I tried to push the nudge aside.
Then one day, while checking my email, the friend who'd gotten a nudge from Juno Moneta to get into crypto mentioned Farcaster in her newsletter, and I felt the nudge again.
Okay, okay, I'll check it out.
July 12th, I made my first cast.
I made more casts.
I started getting tips in $DEGEN and other currencies, which was fabulous because my entire business model since 2019 has been based on people sending what they felt like sending me. Every Service Day post included a little blurb with "Tips/Donations: ..." and people would donate - enough to keep me going the last five years.
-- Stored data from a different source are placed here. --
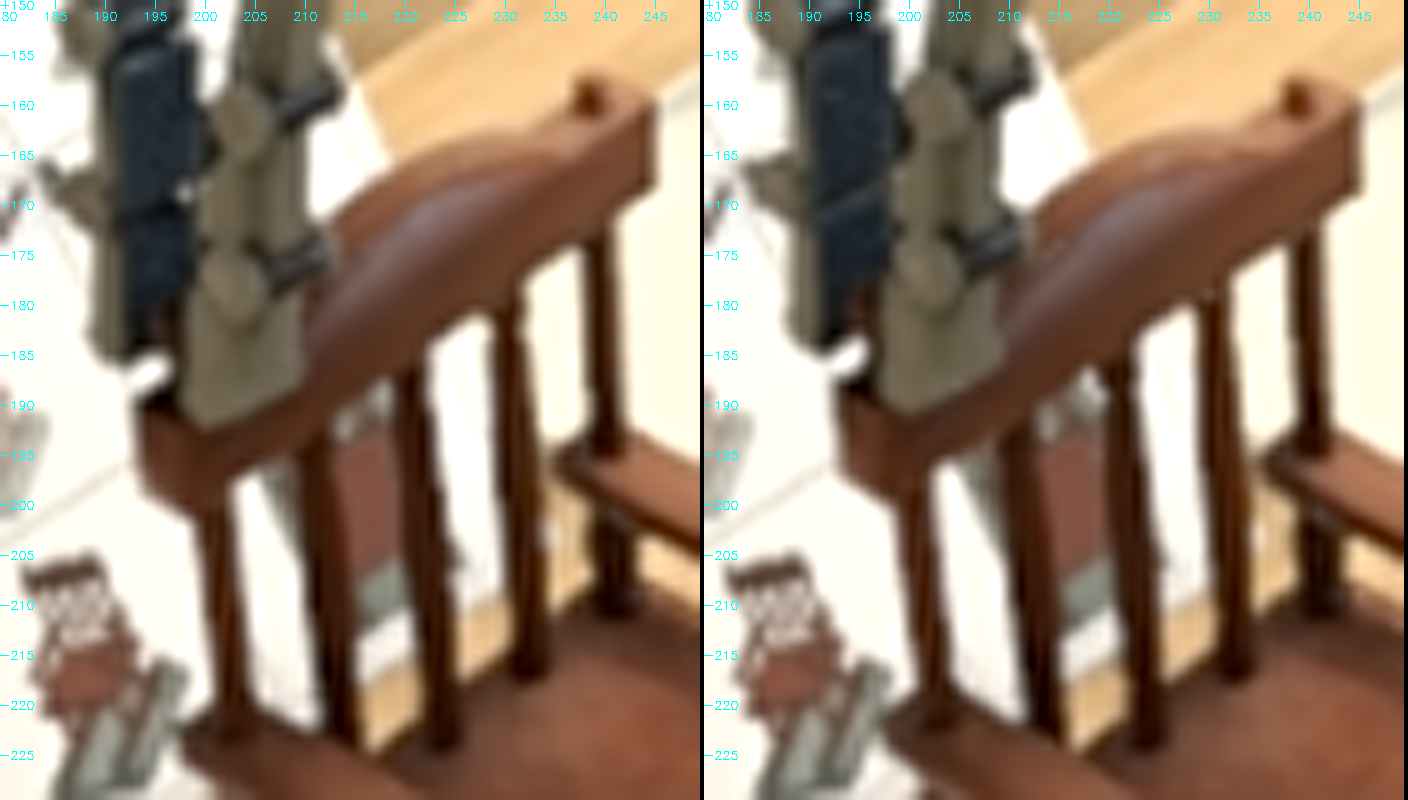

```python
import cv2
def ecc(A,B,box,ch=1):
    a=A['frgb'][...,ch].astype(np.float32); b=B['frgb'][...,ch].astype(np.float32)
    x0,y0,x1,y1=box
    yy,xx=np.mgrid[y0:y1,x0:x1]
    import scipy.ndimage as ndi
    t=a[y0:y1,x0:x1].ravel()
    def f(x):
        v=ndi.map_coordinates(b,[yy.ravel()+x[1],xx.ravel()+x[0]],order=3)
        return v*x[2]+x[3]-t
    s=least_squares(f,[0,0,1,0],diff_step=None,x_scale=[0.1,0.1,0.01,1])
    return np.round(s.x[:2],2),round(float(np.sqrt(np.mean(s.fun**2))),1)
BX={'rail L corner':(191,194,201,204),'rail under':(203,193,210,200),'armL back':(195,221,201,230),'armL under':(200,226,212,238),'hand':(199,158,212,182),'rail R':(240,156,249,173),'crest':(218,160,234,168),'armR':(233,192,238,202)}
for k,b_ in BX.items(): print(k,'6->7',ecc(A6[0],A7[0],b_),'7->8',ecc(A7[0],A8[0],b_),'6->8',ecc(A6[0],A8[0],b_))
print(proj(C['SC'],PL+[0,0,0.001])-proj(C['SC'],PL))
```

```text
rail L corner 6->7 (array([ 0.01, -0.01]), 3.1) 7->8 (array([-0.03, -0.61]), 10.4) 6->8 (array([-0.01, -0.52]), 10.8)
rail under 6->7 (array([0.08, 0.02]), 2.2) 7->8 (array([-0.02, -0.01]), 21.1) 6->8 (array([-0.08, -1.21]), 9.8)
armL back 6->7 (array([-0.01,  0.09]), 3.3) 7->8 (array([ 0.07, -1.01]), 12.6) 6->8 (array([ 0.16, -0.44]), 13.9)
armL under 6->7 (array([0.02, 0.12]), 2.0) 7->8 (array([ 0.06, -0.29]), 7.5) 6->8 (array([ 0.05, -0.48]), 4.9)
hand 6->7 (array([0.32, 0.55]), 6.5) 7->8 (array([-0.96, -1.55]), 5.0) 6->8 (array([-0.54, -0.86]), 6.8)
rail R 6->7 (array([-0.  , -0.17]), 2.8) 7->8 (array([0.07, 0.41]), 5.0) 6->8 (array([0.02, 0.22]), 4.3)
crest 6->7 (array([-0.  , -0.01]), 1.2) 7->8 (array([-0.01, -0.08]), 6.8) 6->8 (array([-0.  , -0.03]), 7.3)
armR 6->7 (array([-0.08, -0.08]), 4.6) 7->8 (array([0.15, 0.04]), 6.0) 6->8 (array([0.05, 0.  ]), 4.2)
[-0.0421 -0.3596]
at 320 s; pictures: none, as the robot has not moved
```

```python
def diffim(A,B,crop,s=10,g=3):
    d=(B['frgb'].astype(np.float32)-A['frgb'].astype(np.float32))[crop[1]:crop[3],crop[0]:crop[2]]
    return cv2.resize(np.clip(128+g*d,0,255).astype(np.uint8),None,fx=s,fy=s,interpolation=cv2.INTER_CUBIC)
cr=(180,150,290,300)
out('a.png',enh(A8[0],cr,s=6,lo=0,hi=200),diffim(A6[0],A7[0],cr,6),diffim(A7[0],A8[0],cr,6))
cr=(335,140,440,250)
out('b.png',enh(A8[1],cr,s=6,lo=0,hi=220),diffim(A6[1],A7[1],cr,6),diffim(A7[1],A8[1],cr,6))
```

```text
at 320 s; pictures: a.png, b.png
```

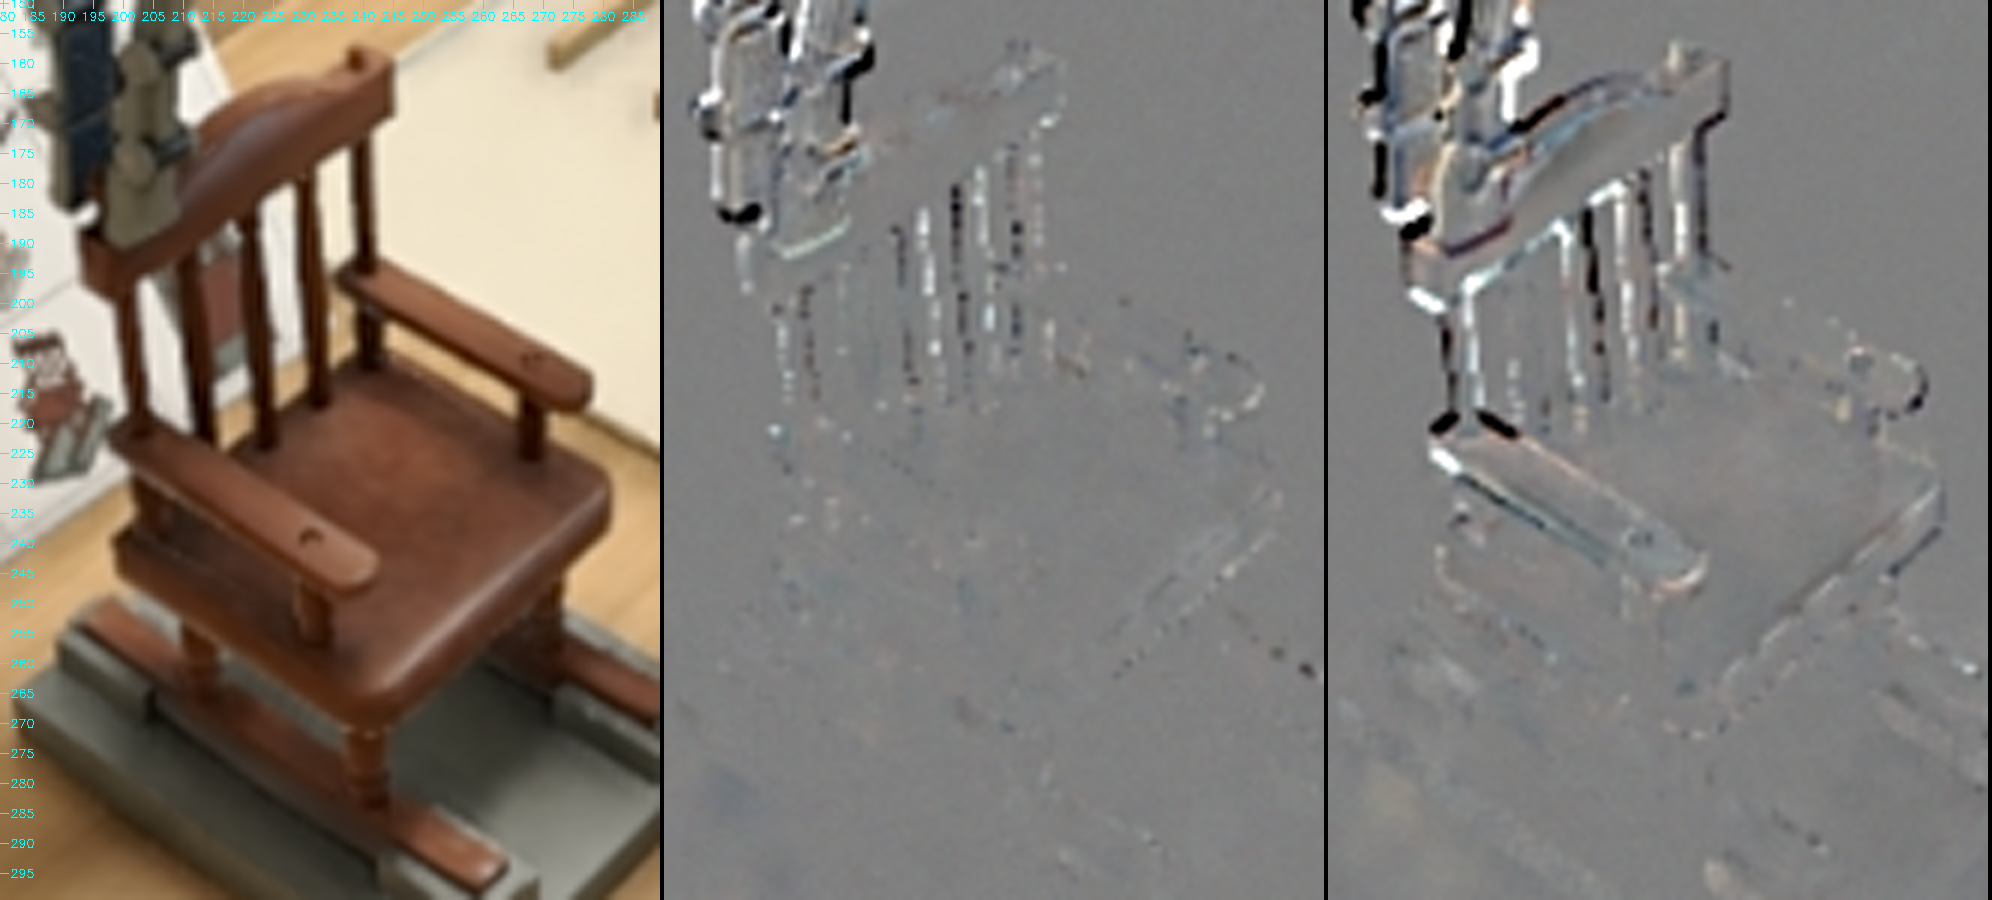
But Farcaster had it built right into the culture. In such a way people could tip without costing them anything - except having to stake some $DEGEN the last couple seasons. I earned enough tips my first two weeks there that I was able to stake the minimum without having to buy any $DEGEN myself.
And then came Moxie and Juno Moneta just giggled.
This is what She was here for. This is what she'd sent me here for.
Fan-fucking-tastic.
Since then?
My following on Farcaster has grown to 3.4K.
I've been a Top Castor everyday they've been doing the 5 USDC program.
I'm on the Moxie top 100 lifetime earnings leaderboard.
And the momentum keeps going.
So even though I'm still not convinced deities are real, I'm gonna keep following those nudges from the Goddess of Money.